Ultragenyx Pharmaceutical Inc., a biopharmaceutical company focused on the development of novel products for rare and ultra-rare diseases, and Dimension Therapeutics, Inc. announced that they have entered into a definitive merger agreement under which Ultragenyx will acquire all of the outstanding shares of common stock of Dimension for $6.00 per share, or approximately $151 million in cash, based on currently outstanding shares. The transaction is structured as a tender offer and will be funded through Ultragenyx’s existing cash resources.
The definitive agreement between Ultragenyx and Dimension has been approved by the Boards of Directors of both companies, and follows the termination of the merger agreement between Dimension Therapeutics and REGENXBIO Inc. (NASDAQ:RGNX) (“REGENXBIO”), previously announced on August 25, 2017. Following discussions with both Ultragenyx and REGENXBIO, the Board of Directors of Dimension determined that the Ultragenyx transaction represented a superior proposal. Ultragenyx will pay REGENXBIO a termination fee pursuant to the REGENXBIO merger agreement, on behalf of Dimension.
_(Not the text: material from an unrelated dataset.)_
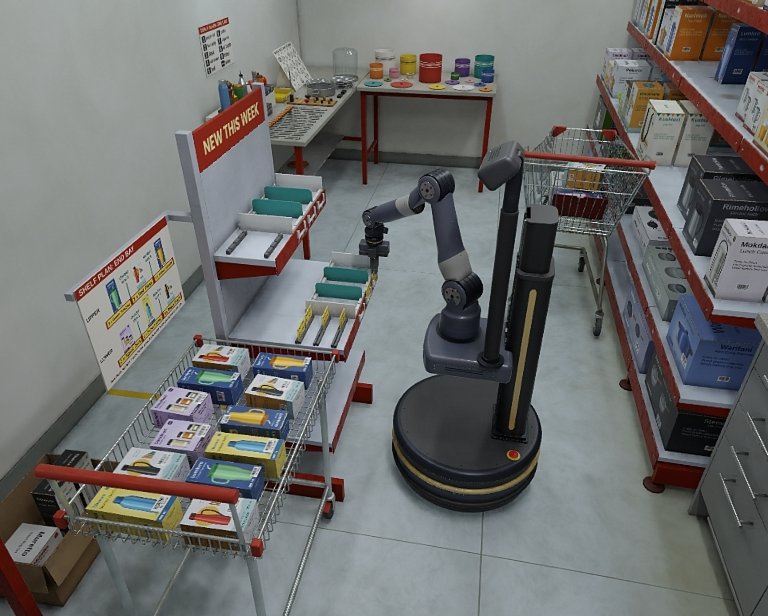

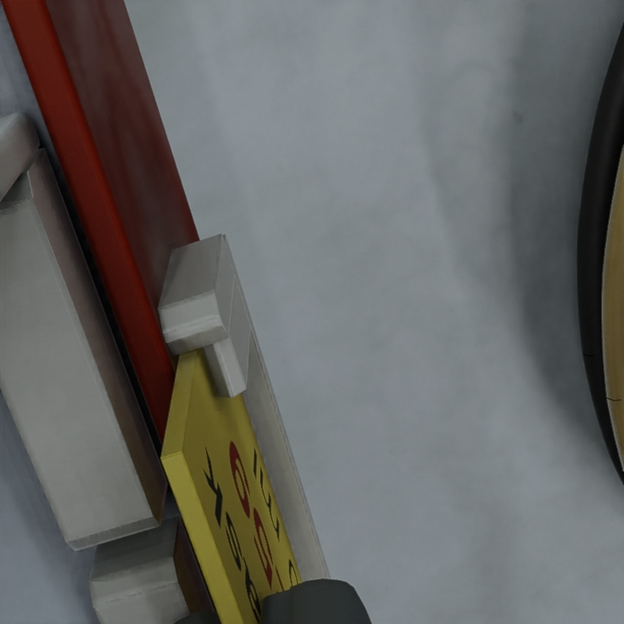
The transaction is a compelling opportunity to create value as it combines Dimension’s innovative portfolio of assets and its advanced gene therapy platform with Ultragenyx’s late-stage clinical, regulatory, and commercial expertise in the rare disease space. Ultragenyx plans to maintain a gene therapy research and development unit, and a manufacturing team at Dimension’s facilities in Massachusetts in order to retain the team’s significant gene therapy knowledge and to efficiently progress critical manufacturing development.
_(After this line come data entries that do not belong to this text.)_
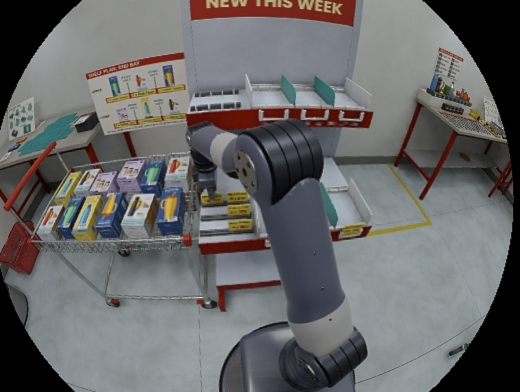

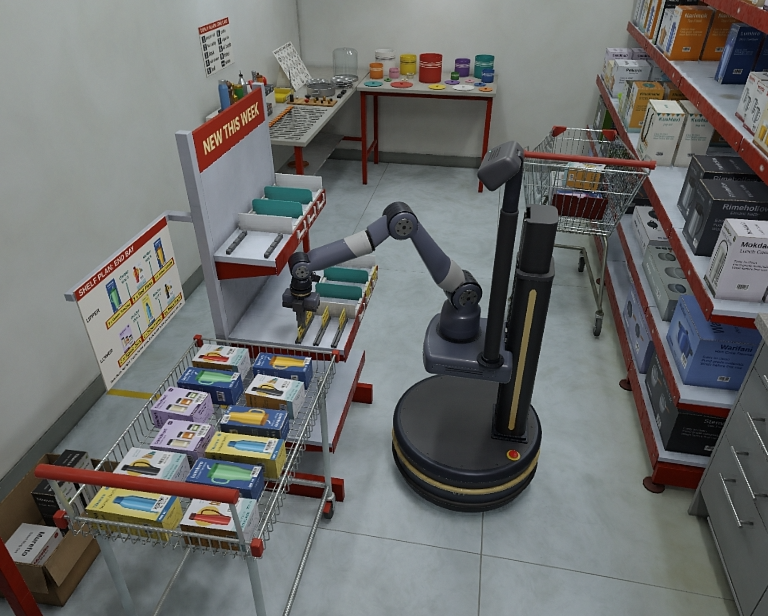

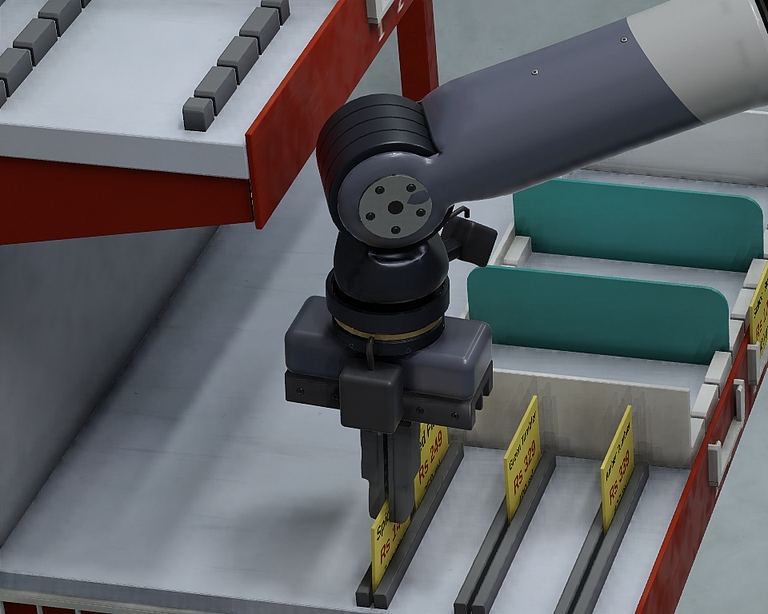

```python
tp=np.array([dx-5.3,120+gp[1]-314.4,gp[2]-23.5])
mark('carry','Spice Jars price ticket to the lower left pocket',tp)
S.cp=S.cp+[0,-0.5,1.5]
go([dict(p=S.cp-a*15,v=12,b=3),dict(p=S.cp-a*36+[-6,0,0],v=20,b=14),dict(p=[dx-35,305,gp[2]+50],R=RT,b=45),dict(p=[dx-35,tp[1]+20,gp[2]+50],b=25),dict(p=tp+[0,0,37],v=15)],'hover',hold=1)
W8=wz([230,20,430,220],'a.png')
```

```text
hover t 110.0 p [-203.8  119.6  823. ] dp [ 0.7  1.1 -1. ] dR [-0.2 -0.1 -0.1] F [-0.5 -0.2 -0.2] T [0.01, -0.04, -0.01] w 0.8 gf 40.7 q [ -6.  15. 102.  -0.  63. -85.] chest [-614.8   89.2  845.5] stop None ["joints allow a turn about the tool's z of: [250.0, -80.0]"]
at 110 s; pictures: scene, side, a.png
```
Emil D. Kakkis, M.D., Ph.D., Chief Executive Officer and President of Ultragenyx said, “The acquisition of Dimension provides a unique opportunity to approach treatment of more rare diseases and advance our development as a next-generation rare disease company. Specifically, we look forward to leveraging our development and commercial skills in combination with Dimension’s gene therapy technology, programs and people to accelerate the process of expanding treatment options and bringing important new therapies to market for patients.”
“We are pleased to reach this agreement with Ultragenyx, which provides a substantial premium and immediate, certain value to Dimension stockholders,” said Dimension Chief Executive Officer, Dr. Annalisa Jenkins, M.B.B.S., F.R.C.P. “I am thankful for the hard work and dedication of our talented employees, and am confident they will continue to make valuable contributions as part of a larger organization. I look forward to working closely with Ultragenyx to seamlessly bring our companies together to realize the power of this compelling combination.”
The combined company is expected to bring numerous benefits to all stakeholders, including:
– Compelling, all-cash transaction for Dimension stockholders: The transaction will deliver significant and certain value to Dimension stockholders.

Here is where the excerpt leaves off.